Golborne Remand Centre is newer than either Risley or Hindley and boasts a better safety record – fewer suicides. It was one of the first places to be run by Group 4 Security, and when it opened there was a blaze of publicity, mostly about the adjoining Young Offender’s Institution which was to be run like a boot camp along American lines. Never mind that all the statistics show such regimes fail to turn around most young offenders.

Just getting near the place made me want to abscond. The idea of being locked up terrified me, not only because of the loss of liberty but because of the enforced separation from Maddie. She’d be taken into care, devastated. I’d lose her.

I shook away the frightening fantasies. I was checked through an electronic door, a bit like the ones at airports. The visitors’ lounge was awash with children and thick with smoke. There was a drinks machine in the corner. I was shown to a table and waited for them to take me through to see Luke Wallace.

Ten minutes later, suffering seriously from the effects of passive smoking, I was collected by a guard. He carefully unlocked the door through from the lounge and locked it behind us before using his keys on the next one. We walked down a narrow windowless corridor and then passed through another secured lobby leading into a longer corridor with a row of enclosed booths along one wall. I was shown to one of the cubicles. It had a small table and two chairs placed opposite each other. One wall was clear from waist height so we could be observed by the guards.

‘I’ll bring him through now, miss.’ The guard went, leaving the door shut but not locked.

A sign in large black capitals instructed all visitors not to pass any materials to prisoners, and warned that all materials including gifts e.g. cigarettes and food must be checked through the main office.

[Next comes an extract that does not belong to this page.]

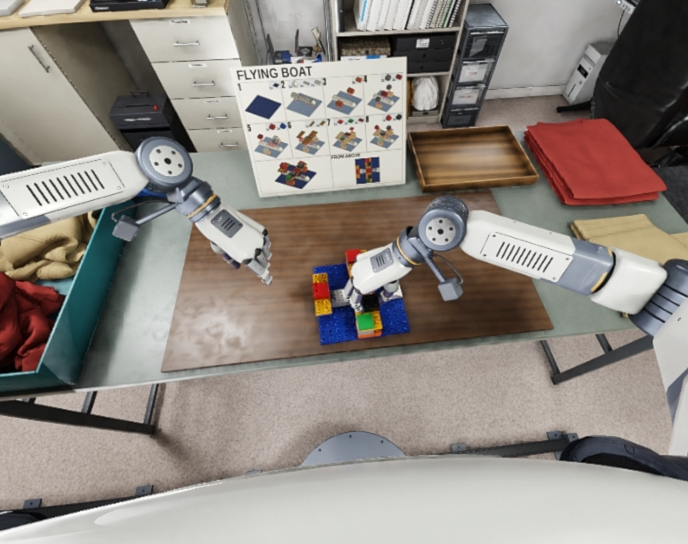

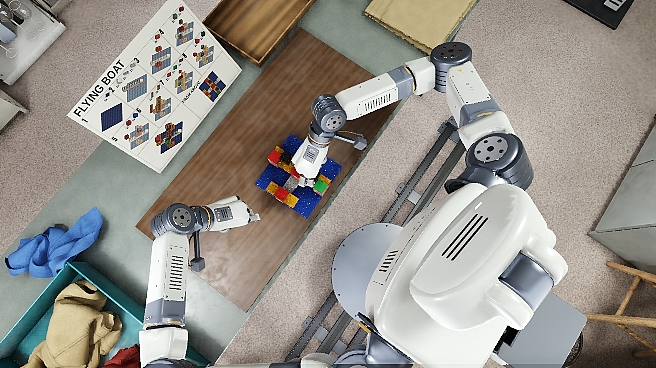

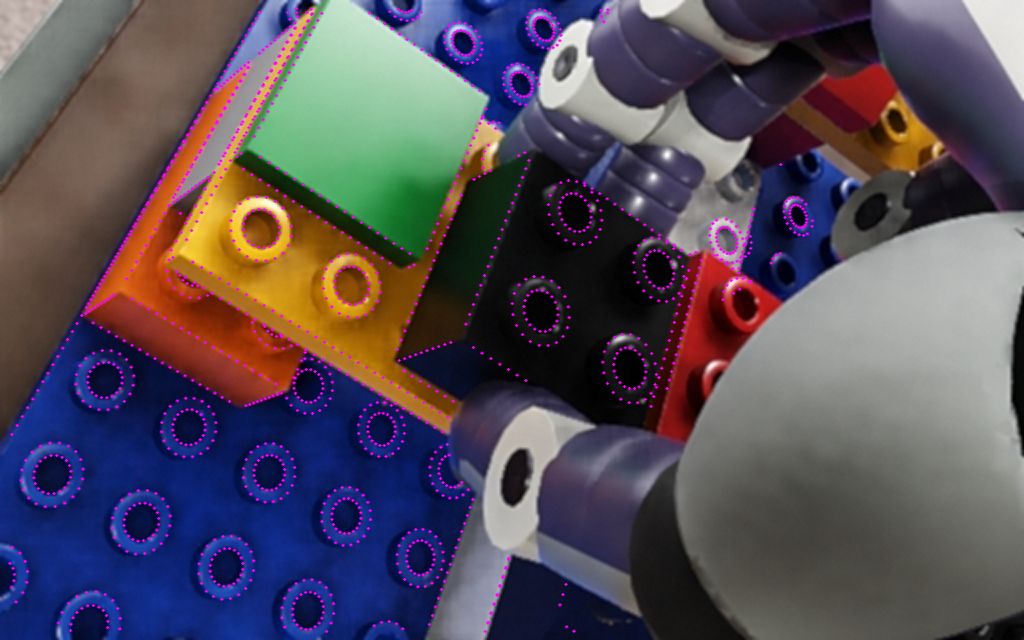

Although the place was only a few years old it already bore the marks of interminable time. The floor and walls and even the furniture were pocked with cigarette burns. The place stank of stale nicotine. There were names and dates scratched on the paintwork, and the see-through partition was a mass of scratches. I shifted in my seat trying to get comfortable, tried to edge my chair forward. I couldn’t. It was bolted to the floor.

Luke Wallace had the same stocky frame as his father though he was much slimmer, and the same round face. His thick hair was cut with a wedge in the back and fell to his eyes at the front in a heavy fringe.

He sat down and folded his hands on the table in front of him.

‘Just give us a nod when you’re finished,’ the guard said. He left the room, locking it behind him.

I introduced myself and explained what his father wanted me to do. As I spoke he kept looking away, studying his hands or staring over at the notice on the wall then casting sideways glances at me.

At first I mistook it for teenage disaffection, a show of boredom or restlessness then, as he glanced my way once more, I saw that he was scared witless. He couldn’t meet my eyes because he’d become cowed, disturbed by the nightmare he was living. He’d lost all confidence; he no longer knew who he could trust. In an effort to reassure him I repeated that his father had employed me.

‘Luke, I want you to tell me about Ahktar – anything, everything.’

‘I can’t remember.’

‘No, not about New Year’s Eve, before that. You were friends,’ I prompted.

‘Yes.’

‘Did you go to the same primary school?’

‘No,’ he shook his head, ‘secondary. We were in the same class, did the same subjects. We both stayed on…’ He broke off. The world of A levels and the sixth-form common room a million miles away.